We have suggested that a VEGF-VEGFR-1 autocrine loop may be active in a subset of DLBCLs. Why then would a patient group with high expression of both the ligand and its receptor show better overall and progression-free survival? One hypothesis is that those lymphomas which are dependent on this autocrine loop for proliferation and/or survival are more susceptible to standard anthracycline-based chemotherapy, perhaps through effects directly on VEGF and/or VEGFR-1 or on downstream signaling pathways. As lymphoma is not generally sampled post-treatment except in the case of treatment failure, there is no published data on the effect of standard chemotherapeutic regimens on VEGF and VEGFR-1 expression in lymphoma. Serum VEGF levels are at best an imperfect marker for VEGF levels within the lymphoma itself but are readily obtained; in a study of 64 patients with aggressive non-Hodgkin's lymphoma (61% DLBCL), early response over the first 3 weeks of treatment correlated with drops in serum VEGF (and IL-6).25

Although no data exist on the effect of CHOP (cyclophosphamide, doxorubicin, vincristine, and prednisone) on VEGF or its receptors in DLBCL, evidence for downregulation of VEGF mRNA expression by these agents exists in several other model systems.26, 27, 28, 29, 30, 31 A model of the potential impact of anthracycline (doxorubicin) administration is presented in Figure 5c. In a DLBCL dependent on autocrine VEGF-mediated signaling for proliferation and/or survival, chemotherapy-mediated abrogation of local VEGF mRNA expression might slow growth or even predispose to apoptosis.

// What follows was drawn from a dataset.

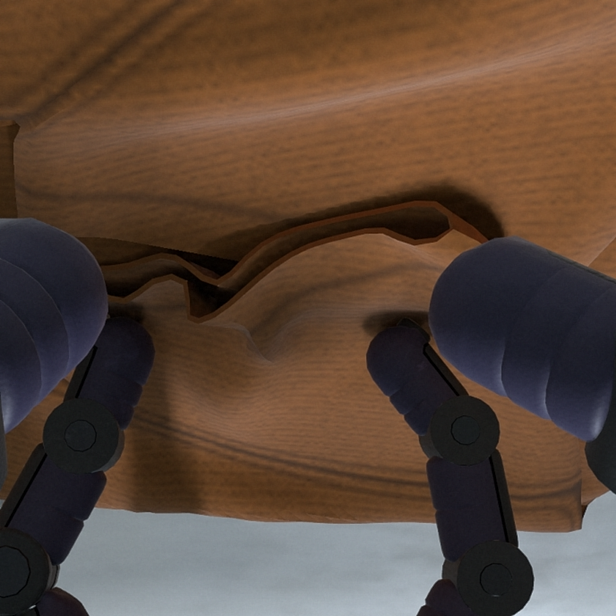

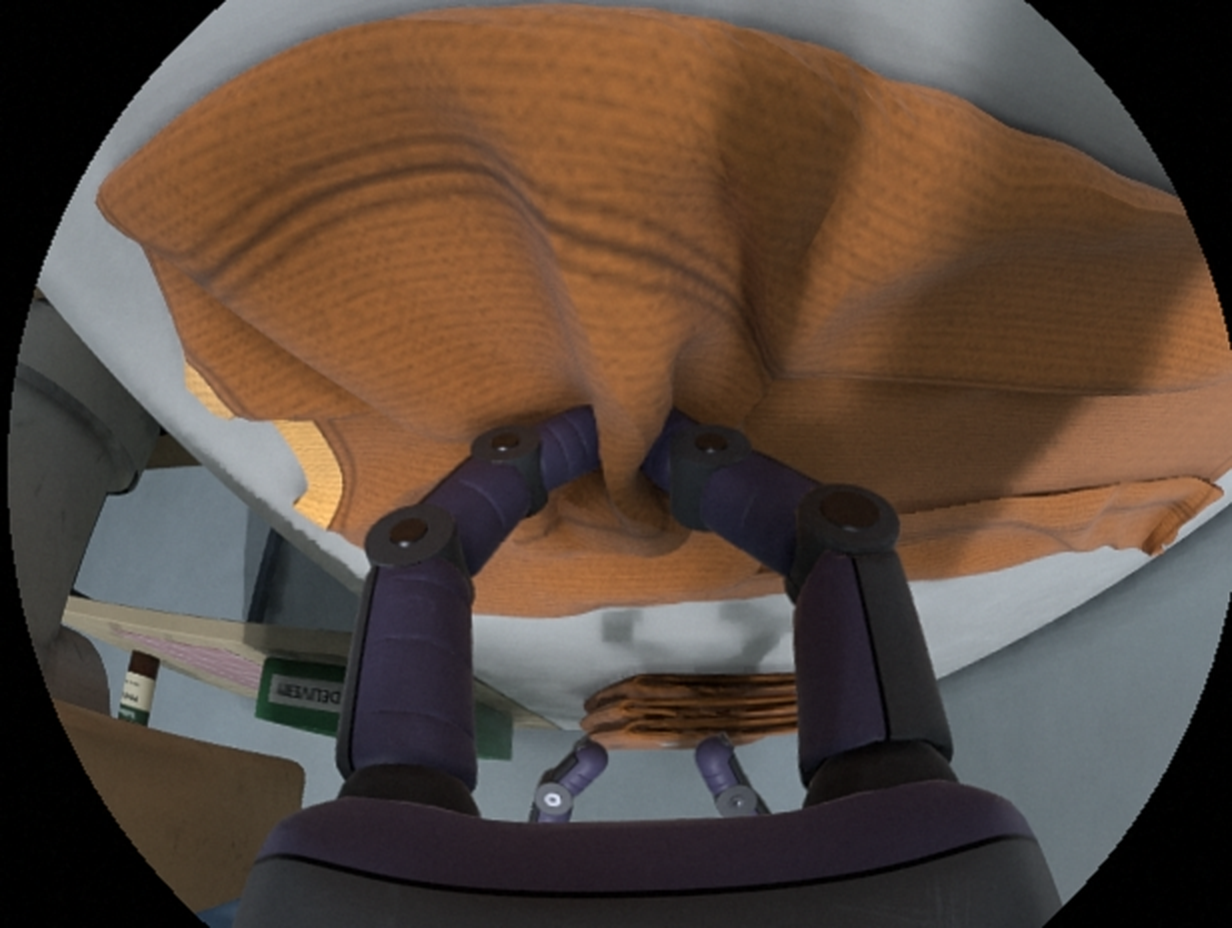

The usual rationale of anti-VEGF therapy is to decrease angiogenesis and ‘normalize’ immature leaky tumor vasculature, although a role for disruption of autocrine VEGF receptor-mediated signaling has also been postulated.2, 32 Our data shows that expression of VEGF together with VEGFR-1 is prognostically important, supporting a role for autocrine VEGFR-1-mediated signaling in the clinical course of DLBCL. Although further validation in an independent, preferably prospective study is necessary to verify the prognostic significance of expression of VEGFR-1 in combination with VEGF, the fact that two independent studies confirm the strong association between expression of VEGF and VEGFR-1 in DLBCL suggests that the biology is real.

Inhibitors directed at both VEGF and its receptors, including antibodies, recombinant proteins and orally active small molecules, are in various stages of testing in both solid tumors and hematopoietic malignancies. The serious vascular side effects of VEGF-directed therapy33 (stroke, myocardial infarction) is of particular concern in the substantial proportion of DLBCL patients over the age of 65 and the relative side effect profiles of the numerous VEGF receptor inhibitors will be an important consideration in clinical practice. As clinical testing of VEGF-directed therapy in DLBCL continues, the efficacy of the various available inhibitors in disrupting autocrine VEGFR-1-mediated signaling should be considered and the relationship of VEGF and VEGFR-1 expression at baseline to therapy response should be explored. It will also be interesting to see whether the prognostic impact of VEGF and VEGFR-1 expression remains relevant in patients treated with rituximab in addition to anthracycline-based chemotherapy. However, regardless of the outcome of such a study, the results presented here remain relevant given their implications for another therapeutic target currently moving into clinical practice, namely VEGF and VEGF-receptor signaling.